Olafur Eliasson: Your now is my surroundings: Tanya Bonakdar Gallery, New York

October 24 - December 2, 2000
Installation Views
Press release

Bonakdar Jancou Gallery is pleased to present 'Your now is my surroundings,' Olafur Eliasson’s third exhibition with the gallery.


In ‘Your now is my surroundings,’ Eliasson has converted the interior of the main gallery space into an exterior courtyard. The glass panels from the skylight have been removed. Beneath the skylight, a space has been constructed to the exact dimensions of the opening in the ceiling. Glass mirror has been installed onto each of the four walls of the constructed space, starting at 68 inches above the floor (an approximation of ‘eye-­‐level’) and spanning to the mouth of the open skylight.


The ‘courtyard’ is entered and exited through the same front door. A darkened corridor, created by the space between the exterior of the courtyard and the interior of the main gallery, leads the visitor to a window-­‐like opening in an internal gallery wall. Channelling daylight into the darkened space, the opening offers a kaleidoscopic view out across 21st street from the main gallery, by way of a mirror-­‐lined shaft that runs through an adjacent second gallery that continues through the gallery office. The second gallery offers an external view of the of this mirror shaft, as does the office area.

 

Clearly engaged in an architectural discourse, ‘Your now is my surroundings’ presents architecture as an experience, an investigation of the individual perception of space and orientation.

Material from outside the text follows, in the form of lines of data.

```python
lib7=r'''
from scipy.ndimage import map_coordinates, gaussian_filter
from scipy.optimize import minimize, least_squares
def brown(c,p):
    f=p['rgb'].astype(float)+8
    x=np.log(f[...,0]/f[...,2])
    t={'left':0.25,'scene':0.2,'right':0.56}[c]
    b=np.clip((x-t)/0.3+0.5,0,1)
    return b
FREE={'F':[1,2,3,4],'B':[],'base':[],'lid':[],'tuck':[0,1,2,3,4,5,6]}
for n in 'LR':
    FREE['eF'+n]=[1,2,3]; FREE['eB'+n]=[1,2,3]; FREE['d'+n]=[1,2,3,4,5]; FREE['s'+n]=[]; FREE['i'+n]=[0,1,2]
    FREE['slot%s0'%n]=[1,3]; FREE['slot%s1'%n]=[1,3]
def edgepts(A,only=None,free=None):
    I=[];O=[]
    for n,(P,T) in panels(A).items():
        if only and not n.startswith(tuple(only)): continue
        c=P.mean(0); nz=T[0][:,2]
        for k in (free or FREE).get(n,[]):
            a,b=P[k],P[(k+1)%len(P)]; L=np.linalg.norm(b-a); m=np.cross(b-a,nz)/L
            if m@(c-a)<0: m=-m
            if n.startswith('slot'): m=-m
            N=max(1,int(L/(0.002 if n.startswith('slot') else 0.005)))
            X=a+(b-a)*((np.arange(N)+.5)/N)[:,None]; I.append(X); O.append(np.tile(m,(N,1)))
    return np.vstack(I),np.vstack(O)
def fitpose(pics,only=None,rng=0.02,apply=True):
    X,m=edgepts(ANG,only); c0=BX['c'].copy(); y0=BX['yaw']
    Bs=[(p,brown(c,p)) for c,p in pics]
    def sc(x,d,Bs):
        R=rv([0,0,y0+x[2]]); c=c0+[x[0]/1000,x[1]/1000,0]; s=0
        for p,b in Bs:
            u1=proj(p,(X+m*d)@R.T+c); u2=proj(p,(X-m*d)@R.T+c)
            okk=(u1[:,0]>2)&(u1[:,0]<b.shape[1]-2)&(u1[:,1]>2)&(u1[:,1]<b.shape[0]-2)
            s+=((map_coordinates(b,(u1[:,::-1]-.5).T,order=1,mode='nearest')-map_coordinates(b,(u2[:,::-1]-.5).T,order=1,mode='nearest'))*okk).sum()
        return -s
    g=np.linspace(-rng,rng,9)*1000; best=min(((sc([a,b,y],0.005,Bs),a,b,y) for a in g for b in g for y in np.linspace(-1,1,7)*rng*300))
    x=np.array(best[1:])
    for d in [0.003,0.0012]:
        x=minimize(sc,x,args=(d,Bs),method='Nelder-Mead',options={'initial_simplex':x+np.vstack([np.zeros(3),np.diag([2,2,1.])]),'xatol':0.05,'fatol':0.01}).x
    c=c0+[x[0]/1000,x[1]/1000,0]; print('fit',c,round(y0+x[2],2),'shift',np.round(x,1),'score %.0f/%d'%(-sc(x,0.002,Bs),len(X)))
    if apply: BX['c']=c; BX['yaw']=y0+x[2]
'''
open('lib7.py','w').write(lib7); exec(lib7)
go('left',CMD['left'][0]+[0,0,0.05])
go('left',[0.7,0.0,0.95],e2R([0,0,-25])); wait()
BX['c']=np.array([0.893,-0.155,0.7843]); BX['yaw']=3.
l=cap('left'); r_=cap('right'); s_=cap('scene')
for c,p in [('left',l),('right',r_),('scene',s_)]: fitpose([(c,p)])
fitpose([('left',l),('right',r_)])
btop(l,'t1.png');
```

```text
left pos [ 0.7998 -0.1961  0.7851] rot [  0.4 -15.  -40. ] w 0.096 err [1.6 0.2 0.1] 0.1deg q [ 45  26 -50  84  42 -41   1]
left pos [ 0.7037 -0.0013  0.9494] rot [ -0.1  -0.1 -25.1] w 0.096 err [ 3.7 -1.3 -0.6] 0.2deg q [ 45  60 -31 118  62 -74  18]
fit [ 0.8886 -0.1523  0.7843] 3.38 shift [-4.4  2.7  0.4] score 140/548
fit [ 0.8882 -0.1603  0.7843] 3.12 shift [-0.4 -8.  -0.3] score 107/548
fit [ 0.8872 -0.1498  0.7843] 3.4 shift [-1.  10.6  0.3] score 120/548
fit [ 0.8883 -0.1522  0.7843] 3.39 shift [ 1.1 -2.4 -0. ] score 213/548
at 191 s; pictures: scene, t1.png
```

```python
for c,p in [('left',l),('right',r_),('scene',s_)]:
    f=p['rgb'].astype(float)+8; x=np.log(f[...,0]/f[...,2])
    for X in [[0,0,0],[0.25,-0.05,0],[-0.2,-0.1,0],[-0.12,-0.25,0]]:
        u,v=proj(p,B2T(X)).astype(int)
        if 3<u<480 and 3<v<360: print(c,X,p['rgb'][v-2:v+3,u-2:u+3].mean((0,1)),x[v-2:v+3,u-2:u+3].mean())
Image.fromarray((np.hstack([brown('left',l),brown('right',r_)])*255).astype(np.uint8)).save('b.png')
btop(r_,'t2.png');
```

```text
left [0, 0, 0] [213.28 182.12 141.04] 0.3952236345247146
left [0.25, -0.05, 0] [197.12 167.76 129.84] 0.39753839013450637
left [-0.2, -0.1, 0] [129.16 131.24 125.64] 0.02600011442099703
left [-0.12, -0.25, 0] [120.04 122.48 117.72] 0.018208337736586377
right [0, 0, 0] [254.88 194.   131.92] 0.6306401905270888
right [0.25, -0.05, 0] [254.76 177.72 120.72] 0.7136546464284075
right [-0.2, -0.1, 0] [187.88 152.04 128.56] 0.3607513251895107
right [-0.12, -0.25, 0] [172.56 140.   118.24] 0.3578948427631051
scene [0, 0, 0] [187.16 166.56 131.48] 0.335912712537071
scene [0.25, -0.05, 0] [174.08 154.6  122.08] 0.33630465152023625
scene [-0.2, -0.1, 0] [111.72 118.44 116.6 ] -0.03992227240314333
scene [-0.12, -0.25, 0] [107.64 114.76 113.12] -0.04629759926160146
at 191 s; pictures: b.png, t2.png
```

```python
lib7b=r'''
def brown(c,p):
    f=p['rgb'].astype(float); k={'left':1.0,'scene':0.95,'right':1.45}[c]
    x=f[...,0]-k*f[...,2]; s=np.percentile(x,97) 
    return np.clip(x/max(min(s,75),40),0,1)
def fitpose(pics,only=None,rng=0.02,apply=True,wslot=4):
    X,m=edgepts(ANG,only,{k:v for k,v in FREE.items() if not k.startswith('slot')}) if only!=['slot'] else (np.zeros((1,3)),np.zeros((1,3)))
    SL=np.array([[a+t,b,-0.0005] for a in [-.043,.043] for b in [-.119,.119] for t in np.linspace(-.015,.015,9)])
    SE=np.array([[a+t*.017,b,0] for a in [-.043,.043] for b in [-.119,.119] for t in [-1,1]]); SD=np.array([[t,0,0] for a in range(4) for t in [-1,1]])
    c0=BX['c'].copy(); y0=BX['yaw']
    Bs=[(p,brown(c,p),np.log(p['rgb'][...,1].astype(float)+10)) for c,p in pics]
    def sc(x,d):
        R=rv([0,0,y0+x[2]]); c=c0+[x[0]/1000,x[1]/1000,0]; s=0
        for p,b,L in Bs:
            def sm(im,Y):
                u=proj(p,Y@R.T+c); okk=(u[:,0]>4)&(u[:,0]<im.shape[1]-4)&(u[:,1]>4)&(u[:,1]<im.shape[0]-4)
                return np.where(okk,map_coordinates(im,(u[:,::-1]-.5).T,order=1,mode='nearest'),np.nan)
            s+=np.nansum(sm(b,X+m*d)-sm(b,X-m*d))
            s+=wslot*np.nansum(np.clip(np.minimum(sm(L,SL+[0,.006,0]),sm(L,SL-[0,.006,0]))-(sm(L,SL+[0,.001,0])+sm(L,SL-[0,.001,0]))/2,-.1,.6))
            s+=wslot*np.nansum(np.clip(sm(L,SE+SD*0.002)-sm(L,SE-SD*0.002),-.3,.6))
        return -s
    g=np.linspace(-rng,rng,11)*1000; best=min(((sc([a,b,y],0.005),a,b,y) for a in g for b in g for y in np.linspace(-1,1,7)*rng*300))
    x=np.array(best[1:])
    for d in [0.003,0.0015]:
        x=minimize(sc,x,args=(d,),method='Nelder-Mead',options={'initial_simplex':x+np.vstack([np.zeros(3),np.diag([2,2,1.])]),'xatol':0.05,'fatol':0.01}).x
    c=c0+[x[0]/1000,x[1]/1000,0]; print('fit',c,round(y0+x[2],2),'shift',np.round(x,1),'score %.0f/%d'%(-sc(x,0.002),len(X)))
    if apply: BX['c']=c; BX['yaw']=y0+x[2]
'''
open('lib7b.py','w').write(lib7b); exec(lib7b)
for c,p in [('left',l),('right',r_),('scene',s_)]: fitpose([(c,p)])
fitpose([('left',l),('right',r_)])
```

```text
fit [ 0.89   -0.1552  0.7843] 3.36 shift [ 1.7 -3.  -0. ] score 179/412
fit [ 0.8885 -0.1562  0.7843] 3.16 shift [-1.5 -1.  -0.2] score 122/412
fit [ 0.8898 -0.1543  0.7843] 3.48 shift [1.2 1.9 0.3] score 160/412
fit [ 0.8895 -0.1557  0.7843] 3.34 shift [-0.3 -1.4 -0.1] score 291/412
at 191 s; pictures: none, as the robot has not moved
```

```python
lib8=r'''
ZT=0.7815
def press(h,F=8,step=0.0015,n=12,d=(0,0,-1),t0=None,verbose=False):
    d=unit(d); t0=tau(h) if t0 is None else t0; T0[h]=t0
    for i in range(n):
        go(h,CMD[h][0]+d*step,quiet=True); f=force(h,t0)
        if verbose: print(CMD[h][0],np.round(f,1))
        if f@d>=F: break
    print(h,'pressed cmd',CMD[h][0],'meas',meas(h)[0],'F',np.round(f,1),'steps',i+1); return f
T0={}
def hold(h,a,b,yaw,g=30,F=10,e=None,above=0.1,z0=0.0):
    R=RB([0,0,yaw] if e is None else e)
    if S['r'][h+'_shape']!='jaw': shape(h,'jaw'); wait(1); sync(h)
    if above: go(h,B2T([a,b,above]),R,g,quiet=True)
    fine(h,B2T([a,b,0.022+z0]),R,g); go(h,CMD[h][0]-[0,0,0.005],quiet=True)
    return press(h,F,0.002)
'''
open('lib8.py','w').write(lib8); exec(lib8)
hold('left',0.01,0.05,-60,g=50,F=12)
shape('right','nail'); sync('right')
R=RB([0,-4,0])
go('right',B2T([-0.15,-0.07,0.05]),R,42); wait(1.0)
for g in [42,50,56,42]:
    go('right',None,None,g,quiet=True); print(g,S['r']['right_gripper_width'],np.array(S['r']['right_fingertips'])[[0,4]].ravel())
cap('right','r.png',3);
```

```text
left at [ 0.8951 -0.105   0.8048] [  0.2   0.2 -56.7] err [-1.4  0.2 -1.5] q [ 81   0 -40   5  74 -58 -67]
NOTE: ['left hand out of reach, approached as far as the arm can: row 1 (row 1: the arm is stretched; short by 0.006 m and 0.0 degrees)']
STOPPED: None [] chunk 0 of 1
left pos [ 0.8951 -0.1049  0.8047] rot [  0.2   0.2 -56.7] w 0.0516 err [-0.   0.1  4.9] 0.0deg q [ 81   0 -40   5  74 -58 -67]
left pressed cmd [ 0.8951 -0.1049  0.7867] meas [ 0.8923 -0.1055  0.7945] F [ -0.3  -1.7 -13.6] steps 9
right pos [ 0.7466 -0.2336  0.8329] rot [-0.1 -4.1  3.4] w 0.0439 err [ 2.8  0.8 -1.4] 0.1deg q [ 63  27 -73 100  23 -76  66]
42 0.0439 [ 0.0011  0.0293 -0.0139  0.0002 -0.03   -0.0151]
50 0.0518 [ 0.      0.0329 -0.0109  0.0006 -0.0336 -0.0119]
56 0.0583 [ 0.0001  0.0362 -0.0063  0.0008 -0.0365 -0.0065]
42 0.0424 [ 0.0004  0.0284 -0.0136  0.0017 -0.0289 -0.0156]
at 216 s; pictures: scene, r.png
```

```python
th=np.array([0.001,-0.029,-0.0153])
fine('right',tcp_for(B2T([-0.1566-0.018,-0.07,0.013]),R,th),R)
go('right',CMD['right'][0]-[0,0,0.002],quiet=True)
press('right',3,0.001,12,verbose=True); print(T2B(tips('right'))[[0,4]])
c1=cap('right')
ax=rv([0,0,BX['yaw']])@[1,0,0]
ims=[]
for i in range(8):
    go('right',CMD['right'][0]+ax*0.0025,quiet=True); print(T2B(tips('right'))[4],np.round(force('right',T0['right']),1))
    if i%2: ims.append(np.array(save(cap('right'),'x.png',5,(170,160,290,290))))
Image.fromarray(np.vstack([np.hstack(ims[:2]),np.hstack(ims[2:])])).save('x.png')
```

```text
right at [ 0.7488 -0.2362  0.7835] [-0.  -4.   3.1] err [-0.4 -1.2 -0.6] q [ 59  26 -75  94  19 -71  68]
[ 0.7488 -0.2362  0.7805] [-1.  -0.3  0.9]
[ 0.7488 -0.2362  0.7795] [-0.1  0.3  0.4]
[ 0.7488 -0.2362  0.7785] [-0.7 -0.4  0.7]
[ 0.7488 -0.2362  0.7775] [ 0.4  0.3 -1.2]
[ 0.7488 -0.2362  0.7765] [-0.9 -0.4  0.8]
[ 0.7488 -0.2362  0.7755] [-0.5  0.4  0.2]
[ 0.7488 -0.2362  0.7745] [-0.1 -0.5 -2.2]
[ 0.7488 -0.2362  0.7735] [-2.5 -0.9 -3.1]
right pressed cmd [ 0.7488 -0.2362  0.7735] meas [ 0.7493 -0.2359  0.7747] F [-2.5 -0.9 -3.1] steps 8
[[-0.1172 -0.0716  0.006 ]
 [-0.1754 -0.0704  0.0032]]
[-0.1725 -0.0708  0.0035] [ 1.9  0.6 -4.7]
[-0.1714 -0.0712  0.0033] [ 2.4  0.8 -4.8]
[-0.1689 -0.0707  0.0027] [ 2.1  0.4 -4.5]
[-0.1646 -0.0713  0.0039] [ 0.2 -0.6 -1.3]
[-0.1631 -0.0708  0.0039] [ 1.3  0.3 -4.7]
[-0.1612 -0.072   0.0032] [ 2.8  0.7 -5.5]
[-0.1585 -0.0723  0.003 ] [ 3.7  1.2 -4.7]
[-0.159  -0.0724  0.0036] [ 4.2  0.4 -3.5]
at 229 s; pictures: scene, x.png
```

Eliasson has effected the function of the space so that it acts as a veritable ‘viewing machine,’ or camera, with the individual visitor as the iris, and memory as film. The experience of the visitor is utterly reconfigured, even reversed, as the visitor does not only look at an object set within the gallery, or an architectural space, from the outside -­‐ in; but rather, the gaze is re-­‐directed from the inside -­‐ out.


This raises the issue of a ‘double perspective,’ that is, 'seeing yourself seeing,' elucidating our capacity not only to see, but to see from where it is we stand and look.


The installation further deals with issues of movement, social relations and individual freedom, or rather, the freedom from homogeneity of the heavily coded public space. Eliasson is interested in shifting the way in which our surroundings are laid out and perceived according to convention, emphasizing that perhaps our greatest commonality is that we are different. Our experiences are then understood and given meaning through representational layers that are individually assigned. But universally, experience (be it rooted in the past in the form of memory, or the future in the form of anticipation) is perceived in the present, in the ‘now,’ as informed and projected by the sensory stimuli put forth by the surroundings. Here, Eliasson has created an ‘open’ space, or ‘decoded’ chamber, for the visitor to enter and perceive architecture as experience.